Share your dilemmas and get honest opinions from other Mumsnetters.

To find visiting my inlaws such a waste of time

336 replies

littlepieces · 23/02/2022 10:47

I find going to my inlaws such a chore. DP always wants to go for the whole weekend when we go (Friday night to late Sunday night). He's really close with his family and their idea of spending time together is sitting on the sofa for three days watching football/F1/tennis or whatever sport is on.

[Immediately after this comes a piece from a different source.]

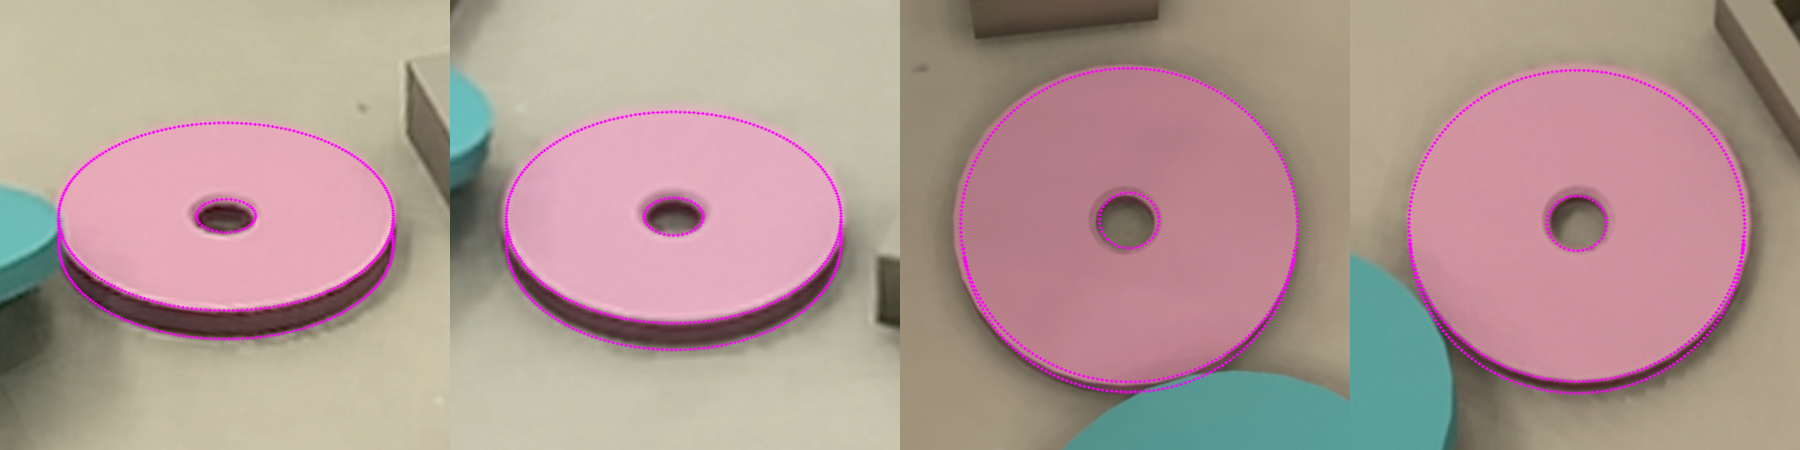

I just have to sit there going along with it, bored out of my mind, when I've got x100 other things I could be doing and would rather be doing. I'd also quite like a rest. His parents aren't the worst people, but not particularly enjoyable company either. MIL is hard work to talk to. She doesn't have any interests apart from TV, how great she is, and gossiping judgementally about her 'friends' and people she knows. I find it so draining, AIBU?

My parents live a couple of hours away but I'd never take DP to stay because everyone would get on top of each other and I appreciate DP wants to enjoy some of his weekend.

I know I only have to grin and bear this once every few months, but I really resent it and always come home feeling weirdly exhausted from doing nothing, and irritable with DP. Any advice on getting through these weekends better?

OP posts:
Tigersonvaseline · 23/02/2022 11:08

Agree why go!!

Personally I would gently phase it out, so don't go next time, perhaps not the next but then go once more then no more!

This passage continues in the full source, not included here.